Die letzte Woche

Mein liebes Tagebuch

08.09.2019, 07:29 Uhr

Es ist und bleibt die beste Lösung: das Rx-Versandverbot! (Foto: Andi Dalferth)

Es ist und bleibt die beste Lösung: das Rx-Versandverbot! (Foto: Andi Dalferth)


5. September 2019 

Spahn bekommt mächtig Gegenwind zu spüren. Nein, nicht von der ABDA, mein liebes Tagebuch,  sondern vom Justizministerium und von der EU-Kommission, die europarechtliche Bedenken anmelden gegen das Rx-Boni-Verbot, das aus dem Arzneimittelgesetz ins Sozialgesetzbuch verschoben werden soll. Und Gegenwind gibt’s auch aus den Ländern, die an der Durchsetzbarkeit des Boni-Verbots zweifeln. Und vor allem daran, dass mit diesem Schachzug die Gleichpreisigkeit hergestellt werden kann. Bayern hat ja bereits Widerstand angekündigt und erklärt, dass Gleichpreisigkeit nur mit dem Rx-Versandverbot zu erreichen sei. Auch Baden-Württemberg will nun Widerspruch gegen die Apothekenreform einlegen: Man befürchtet, dass dadurch u. a. eine Ungleichbehandlung zwischen Versandapotheken im Inland und solchen in anderen Mitgliedstaaten entsteht. Außerdem sieht der baden-württembergische Sozialminister Lucha eine Ungleichbehandlung zwischen GKV- und PKV-Versicherten. Lucha bewertet übrigens  auch die vorgesehene Möglichkeit, dass Versandapotheken Arzneimittel-Automaten betreiben dürfen, mehr als kritisch: Eine Art Arzneimittel-Ausgabestation wie damals in Hüffenhardt wolle man vermeiden. Baden-Württemberg hat darüber hinaus noch eine andere gute Idee, mein liebes Tagebuch: Das Land möchte weitere Honorarverbesserungen für Apotheken, nämlich ein Honorar für die Befüllung von Schmerzpumpen. Spahn sollte auf die Länderkammer hören!

 

Es geschehen noch Zeichen und Wunder, mein liebes Tagebuch. Der Gesundheitsausschuss des Bundesrates hat sich mehrheitlich für ein Rx-Versandverbot ausgesprochen – und protestiert damit gegen die von Spahn geplante Apothekenreform. Das Rx-Versandverbot sei die einzige verfassungs- und europarechtlich konforme Lösung. Erstaunlich, welche Bewegung in dieses Thema nun doch noch kommt. Das Bemerkenswerte dabei ist auch, dass die Gesundheitsexperten der Ländern eine umfassende Begründung vorgelegt haben, mit der sie das Rx-Versandverbot herleiten.
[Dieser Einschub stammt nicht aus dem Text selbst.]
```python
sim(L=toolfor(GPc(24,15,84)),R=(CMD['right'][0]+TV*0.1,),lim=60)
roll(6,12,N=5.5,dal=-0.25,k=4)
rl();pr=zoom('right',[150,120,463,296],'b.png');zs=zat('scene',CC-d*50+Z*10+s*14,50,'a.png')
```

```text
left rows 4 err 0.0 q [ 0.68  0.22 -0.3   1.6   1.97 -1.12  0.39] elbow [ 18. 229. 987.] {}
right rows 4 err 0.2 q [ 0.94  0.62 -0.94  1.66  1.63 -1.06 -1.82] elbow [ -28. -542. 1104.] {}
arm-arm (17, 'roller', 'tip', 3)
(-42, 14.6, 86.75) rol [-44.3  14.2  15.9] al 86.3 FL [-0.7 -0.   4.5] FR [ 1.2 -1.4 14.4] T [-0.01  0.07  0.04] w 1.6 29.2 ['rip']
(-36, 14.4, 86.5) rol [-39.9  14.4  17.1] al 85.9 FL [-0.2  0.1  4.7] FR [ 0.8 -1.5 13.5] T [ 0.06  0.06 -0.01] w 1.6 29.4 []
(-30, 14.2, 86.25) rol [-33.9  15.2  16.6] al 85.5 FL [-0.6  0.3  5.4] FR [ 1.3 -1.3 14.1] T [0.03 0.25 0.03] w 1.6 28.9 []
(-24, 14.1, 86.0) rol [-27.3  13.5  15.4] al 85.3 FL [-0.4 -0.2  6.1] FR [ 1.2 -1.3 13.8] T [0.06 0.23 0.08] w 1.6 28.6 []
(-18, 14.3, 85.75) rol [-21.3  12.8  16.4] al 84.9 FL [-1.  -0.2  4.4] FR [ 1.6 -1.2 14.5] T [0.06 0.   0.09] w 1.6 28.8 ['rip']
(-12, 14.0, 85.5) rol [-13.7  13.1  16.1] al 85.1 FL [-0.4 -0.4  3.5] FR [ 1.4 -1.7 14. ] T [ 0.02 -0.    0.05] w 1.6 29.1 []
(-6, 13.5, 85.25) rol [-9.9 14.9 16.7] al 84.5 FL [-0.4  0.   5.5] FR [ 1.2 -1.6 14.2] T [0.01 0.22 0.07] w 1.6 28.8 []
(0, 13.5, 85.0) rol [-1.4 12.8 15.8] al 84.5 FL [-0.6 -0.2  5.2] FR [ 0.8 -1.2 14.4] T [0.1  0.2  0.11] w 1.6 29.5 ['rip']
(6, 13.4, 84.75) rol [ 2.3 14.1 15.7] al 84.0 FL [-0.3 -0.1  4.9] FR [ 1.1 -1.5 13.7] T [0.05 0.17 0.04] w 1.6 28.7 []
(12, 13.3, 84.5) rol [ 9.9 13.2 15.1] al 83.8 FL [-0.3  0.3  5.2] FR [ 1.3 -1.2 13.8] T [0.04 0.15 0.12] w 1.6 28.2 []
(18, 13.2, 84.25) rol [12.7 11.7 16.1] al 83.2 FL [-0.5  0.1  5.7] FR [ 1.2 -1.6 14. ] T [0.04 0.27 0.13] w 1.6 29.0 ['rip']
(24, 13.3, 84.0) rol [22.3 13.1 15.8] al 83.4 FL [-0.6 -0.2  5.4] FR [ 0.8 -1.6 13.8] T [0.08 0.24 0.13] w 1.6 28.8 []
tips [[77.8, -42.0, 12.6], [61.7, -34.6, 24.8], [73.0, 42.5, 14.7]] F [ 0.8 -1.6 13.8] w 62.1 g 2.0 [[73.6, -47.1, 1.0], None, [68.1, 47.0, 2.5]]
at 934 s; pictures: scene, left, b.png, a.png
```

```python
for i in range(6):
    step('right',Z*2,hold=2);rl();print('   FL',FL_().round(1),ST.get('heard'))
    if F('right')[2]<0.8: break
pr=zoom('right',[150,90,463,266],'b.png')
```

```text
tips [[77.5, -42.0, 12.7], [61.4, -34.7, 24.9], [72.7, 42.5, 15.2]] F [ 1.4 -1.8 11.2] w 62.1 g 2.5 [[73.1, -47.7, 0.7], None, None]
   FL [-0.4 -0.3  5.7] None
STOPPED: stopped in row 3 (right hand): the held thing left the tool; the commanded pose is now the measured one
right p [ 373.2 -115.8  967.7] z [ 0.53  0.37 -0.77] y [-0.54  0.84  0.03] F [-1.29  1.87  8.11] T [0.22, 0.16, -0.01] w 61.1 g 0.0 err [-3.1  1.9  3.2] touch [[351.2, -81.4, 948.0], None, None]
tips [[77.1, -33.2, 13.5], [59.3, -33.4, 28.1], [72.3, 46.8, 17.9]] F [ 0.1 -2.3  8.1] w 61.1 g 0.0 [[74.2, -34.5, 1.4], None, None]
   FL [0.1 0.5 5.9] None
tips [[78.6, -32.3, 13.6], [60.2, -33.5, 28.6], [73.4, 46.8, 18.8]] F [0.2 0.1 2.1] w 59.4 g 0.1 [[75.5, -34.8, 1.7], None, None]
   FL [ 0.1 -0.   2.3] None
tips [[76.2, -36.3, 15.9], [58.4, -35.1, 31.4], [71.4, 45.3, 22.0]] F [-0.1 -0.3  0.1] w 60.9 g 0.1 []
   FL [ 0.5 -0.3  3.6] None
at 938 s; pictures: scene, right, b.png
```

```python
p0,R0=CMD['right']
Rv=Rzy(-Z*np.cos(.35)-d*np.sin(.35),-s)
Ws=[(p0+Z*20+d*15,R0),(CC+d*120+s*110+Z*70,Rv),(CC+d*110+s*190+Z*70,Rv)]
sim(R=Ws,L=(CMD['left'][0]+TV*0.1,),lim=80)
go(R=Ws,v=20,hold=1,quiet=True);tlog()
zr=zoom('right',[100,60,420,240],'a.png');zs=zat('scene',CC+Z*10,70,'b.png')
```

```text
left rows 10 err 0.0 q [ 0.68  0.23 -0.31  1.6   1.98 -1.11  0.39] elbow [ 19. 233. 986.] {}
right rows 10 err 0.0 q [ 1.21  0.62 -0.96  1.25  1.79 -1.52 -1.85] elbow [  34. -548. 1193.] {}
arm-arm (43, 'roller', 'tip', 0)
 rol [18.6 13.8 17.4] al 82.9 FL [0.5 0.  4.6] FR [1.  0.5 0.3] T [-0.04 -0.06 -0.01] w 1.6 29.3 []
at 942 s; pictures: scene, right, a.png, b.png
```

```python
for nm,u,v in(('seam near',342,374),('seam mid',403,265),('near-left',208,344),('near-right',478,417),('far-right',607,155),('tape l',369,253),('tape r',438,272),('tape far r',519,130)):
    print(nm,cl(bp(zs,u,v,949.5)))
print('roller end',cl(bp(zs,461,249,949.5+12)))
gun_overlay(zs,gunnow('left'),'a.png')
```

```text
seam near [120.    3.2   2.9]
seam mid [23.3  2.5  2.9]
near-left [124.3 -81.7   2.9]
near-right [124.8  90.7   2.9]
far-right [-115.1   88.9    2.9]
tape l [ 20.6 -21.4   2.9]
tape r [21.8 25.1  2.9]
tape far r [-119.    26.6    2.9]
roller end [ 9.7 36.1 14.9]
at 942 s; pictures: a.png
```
Und sie stellen z. B. auch fest, dass mit dem Verschieben des Rx-Boni-Verbot vom AMG ins Sozialgesetzbuch die Europarechtswidrigkeit nicht beseitigt wird. Es gibt einfach keine „anderen Mittel“ außer dem Rx-Versandverbot, mit denen man die „enorm“ bedeutsame Gleichpreisigkeit erhalten kann. Mannomann, mein liebes Tagebuch, das sind deutliche Worte. Kommt ein Gesundheitsminister an einer solchen Argumentation überhaupt noch vorbei? Leider ja. Denn zuerst müsste das Plenum des Bundesrats diesem Wunsche des Gesundheitsausschusses folgen. Und selbst wenn der Bundesrat sich einig wäre: Sein Veto könnte im Bundestag überstimmt werden. Hinzu kommt: Spahn will absolut kein Versandverbot und die ABDA hat sich de facto auch schon davon verabschiedet. Mein liebes Tagebuch, da fragt man sich doch auch: Hat sich die ABDA zu früh vom Rx-Versandverbot verabschiedet?

 

Immerhin, Spahn kommt zum Deutschen Apothekertag nach Düsseldorf. Er will auch in diesem Jahr mit uns Apothekers diskutieren. Wie schön, mein liebes Tagebuch, dass er da nicht kneift. Dann kann er selbst nochmal erklären, warum er das Rx-Versandverbot nicht mag und für aussichtslos hält – und die ABDA darf in seinen Kanon mit einstimmen. Ob’s dafür Applaus aus den Reihen der Delegierten gibt? Wir werden sehen. Ja, mein liebes Tagebuch, das war’s dann auch schon mit den politischen Runden auf dem Apothekertag. Denn außer Spahn werden keine Gesundheitspolitiker nach Düsseldorf kommen: Die gesundheitspolitischen Vertreter der  Bundestagsfraktionen haben die Einladung der ABDA abgesagt, Begründung: gut gefüllte Sitzungswoche in Berlin. Dumm gelaufen.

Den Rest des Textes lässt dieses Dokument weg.